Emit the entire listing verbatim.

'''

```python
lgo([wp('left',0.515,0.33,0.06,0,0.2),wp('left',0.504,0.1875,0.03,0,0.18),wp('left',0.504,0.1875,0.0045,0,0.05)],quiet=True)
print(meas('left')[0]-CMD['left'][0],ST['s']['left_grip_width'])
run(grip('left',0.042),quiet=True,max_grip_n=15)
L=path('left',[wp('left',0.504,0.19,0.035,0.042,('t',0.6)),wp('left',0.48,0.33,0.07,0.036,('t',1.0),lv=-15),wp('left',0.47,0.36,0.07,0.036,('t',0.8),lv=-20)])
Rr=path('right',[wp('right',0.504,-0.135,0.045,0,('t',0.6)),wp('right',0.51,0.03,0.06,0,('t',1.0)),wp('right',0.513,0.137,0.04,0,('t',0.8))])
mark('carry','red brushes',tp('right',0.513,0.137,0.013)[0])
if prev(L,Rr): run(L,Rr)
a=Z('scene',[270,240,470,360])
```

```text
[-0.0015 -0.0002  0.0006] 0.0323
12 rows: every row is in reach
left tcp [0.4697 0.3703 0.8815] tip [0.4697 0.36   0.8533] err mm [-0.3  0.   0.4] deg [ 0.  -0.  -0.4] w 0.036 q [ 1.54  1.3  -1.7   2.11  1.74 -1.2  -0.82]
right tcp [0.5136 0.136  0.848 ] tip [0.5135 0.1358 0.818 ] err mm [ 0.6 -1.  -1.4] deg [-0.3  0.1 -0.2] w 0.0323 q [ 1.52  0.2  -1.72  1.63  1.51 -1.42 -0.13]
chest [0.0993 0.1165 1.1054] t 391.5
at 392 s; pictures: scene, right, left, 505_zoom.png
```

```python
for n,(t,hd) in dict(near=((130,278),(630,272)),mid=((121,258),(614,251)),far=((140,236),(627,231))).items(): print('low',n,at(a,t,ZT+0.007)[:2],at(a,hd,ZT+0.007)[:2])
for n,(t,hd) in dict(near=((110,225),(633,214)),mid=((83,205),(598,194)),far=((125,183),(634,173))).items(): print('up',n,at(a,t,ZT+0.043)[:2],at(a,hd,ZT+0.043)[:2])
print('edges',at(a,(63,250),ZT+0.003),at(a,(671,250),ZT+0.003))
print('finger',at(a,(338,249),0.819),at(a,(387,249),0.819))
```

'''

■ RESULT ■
```python
lgo([wp('left',0.515,0.33,0.06,0,0.2),wp('left',0.504,0.1875,0.03,0,0.18),wp('left',0.504,0.1875,0.0045,0,0.05)],quiet=True)
print(meas('left')[0]-CMD['left'][0],ST['s']['left_grip_width'])
run(grip('left',0.042),quiet=True,max_grip_n=15)
L=path('left',[wp('left',0.504,0.19,0.035,0.042,('t',0.6)),wp('left',0.48,0.33,0.07,0.036,('t',1.0),lv=-15),wp('left',0.47,0.36,0.07,0.036,('t',0.8),lv=-20)])
Rr=path('right',[wp('right',0.504,-0.135,0.045,0,('t',0.6)),wp('right',0.51,0.03,0.06,0,('t',1.0)),wp('right',0.513,0.137,0.04,0,('t',0.8))])
mark('carry','red brushes',tp('right',0.513,0.137,0.013)[0])
if prev(L,Rr): run(L,Rr)
a=Z('scene',[270,240,470,360])
```

```text
[-0.0015 -0.0002  0.0006] 0.0323
12 rows: every row is in reach
left tcp [0.4697 0.3703 0.8815] tip [0.4697 0.36   0.8533] err mm [-0.3  0.   0.4] deg [ 0.  -0.  -0.4] w 0.036 q [ 1.54  1.3  -1.7   2.11  1.74 -1.2  -0.82]
right tcp [0.5136 0.136  0.848 ] tip [0.5135 0.1358 0.818 ] err mm [ 0.6 -1.  -1.4] deg [-0.3  0.1 -0.2] w 0.0323 q [ 1.52  0.2  -1.72  1.63  1.51 -1.42 -0.13]
chest [0.0993 0.1165 1.1054] t 391.5
at 392 s; pictures: scene, right, left, 505_zoom.png
```

```python
for n,(t,hd) in dict(near=((130,278),(630,272)),mid=((121,258),(614,251)),far=((140,236),(627,231))).items(): print('low',n,at(a,t,ZT+0.007)[:2],at(a,hd,ZT+0.007)[:2])
for n,(t,hd) in dict(near=((110,225),(633,214)),mid=((83,205),(598,194)),far=((125,183),(634,173))).items(): print('up',n,at(a,t,ZT+0.043)[:2],at(a,hd,ZT+0.043)[:2])
print('edges',at(a,(63,250),ZT+0.003),at(a,(671,250),ZT+0.003))
print('finger',at(a,(338,249),0.819),at(a,(387,249),0.819))
```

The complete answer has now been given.